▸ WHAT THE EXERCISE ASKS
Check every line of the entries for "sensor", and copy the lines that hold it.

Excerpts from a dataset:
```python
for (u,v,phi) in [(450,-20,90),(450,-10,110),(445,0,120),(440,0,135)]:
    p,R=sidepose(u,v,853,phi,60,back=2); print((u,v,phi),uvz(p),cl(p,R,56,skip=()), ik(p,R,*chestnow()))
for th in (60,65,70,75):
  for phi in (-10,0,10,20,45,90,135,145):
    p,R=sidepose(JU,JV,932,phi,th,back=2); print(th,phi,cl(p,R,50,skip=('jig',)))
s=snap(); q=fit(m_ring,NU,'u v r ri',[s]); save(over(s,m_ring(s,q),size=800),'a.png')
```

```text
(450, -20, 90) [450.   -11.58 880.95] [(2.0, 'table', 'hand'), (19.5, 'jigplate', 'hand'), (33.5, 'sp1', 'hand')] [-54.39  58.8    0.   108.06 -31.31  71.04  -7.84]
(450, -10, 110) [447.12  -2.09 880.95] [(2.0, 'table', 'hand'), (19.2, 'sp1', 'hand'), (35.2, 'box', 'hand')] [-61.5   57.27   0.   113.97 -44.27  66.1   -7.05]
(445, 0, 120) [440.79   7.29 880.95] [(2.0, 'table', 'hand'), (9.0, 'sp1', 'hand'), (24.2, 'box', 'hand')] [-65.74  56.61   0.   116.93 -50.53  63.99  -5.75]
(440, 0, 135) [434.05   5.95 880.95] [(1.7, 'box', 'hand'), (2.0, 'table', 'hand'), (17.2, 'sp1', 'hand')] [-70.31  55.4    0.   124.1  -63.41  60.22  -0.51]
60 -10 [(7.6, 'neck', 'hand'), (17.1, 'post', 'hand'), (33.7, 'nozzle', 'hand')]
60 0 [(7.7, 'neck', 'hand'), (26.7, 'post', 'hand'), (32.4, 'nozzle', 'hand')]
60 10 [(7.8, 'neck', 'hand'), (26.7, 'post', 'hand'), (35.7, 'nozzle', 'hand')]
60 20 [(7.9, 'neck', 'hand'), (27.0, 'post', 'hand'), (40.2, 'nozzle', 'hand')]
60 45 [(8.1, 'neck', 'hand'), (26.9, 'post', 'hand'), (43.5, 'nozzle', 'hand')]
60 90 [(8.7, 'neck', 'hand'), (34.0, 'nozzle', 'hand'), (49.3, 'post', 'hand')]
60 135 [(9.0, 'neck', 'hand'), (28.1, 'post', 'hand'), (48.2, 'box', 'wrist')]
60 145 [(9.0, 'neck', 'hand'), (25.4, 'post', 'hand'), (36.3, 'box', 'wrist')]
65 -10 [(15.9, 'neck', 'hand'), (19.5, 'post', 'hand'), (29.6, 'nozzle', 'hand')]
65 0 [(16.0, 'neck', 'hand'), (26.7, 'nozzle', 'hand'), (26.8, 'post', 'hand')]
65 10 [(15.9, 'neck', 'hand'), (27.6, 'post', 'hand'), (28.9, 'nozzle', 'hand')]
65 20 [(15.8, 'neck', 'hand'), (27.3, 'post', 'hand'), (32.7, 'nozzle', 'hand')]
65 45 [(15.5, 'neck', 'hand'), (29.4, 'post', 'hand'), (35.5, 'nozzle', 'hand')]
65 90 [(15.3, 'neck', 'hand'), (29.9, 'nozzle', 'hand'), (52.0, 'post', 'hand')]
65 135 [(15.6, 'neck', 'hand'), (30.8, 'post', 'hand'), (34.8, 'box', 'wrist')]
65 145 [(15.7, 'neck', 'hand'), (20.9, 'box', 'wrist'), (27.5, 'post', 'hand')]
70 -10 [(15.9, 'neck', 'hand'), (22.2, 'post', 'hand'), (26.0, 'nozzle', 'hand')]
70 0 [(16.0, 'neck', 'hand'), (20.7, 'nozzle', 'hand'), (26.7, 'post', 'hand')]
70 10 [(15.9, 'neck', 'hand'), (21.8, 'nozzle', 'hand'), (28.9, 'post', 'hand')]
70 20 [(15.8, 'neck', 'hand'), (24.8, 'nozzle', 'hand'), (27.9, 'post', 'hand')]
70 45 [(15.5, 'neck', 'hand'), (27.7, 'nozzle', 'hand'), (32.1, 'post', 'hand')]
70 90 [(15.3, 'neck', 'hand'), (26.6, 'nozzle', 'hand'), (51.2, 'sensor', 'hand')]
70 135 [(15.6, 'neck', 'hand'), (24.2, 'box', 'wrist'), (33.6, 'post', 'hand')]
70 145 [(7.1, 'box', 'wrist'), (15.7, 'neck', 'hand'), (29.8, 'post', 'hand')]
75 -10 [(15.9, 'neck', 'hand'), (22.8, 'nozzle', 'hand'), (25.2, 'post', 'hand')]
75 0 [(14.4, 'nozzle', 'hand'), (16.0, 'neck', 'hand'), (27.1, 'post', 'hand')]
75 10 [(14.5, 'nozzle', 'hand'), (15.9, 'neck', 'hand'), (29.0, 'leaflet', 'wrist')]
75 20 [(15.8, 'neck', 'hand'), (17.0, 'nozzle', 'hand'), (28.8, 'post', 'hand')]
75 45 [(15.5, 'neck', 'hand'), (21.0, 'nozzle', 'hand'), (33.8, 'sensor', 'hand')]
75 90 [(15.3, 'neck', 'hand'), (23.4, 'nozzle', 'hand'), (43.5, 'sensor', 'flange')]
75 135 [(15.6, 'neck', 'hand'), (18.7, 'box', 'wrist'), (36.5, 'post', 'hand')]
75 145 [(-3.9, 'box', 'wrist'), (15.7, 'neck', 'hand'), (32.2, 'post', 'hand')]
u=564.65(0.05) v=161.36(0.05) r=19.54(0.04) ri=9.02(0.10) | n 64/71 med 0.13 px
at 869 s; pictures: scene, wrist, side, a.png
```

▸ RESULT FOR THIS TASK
70 90 [(15.3, 'neck', 'hand'), (26.6, 'nozzle', 'hand'), (51.2, 'sensor', 'hand')]
75 45 [(15.5, 'neck', 'hand'), (21.0, 'nozzle', 'hand'), (33.8, 'sensor', 'hand')]
75 90 [(15.3, 'neck', 'hand'), (23.4, 'nozzle', 'hand'), (43.5, 'sensor', 'flange')]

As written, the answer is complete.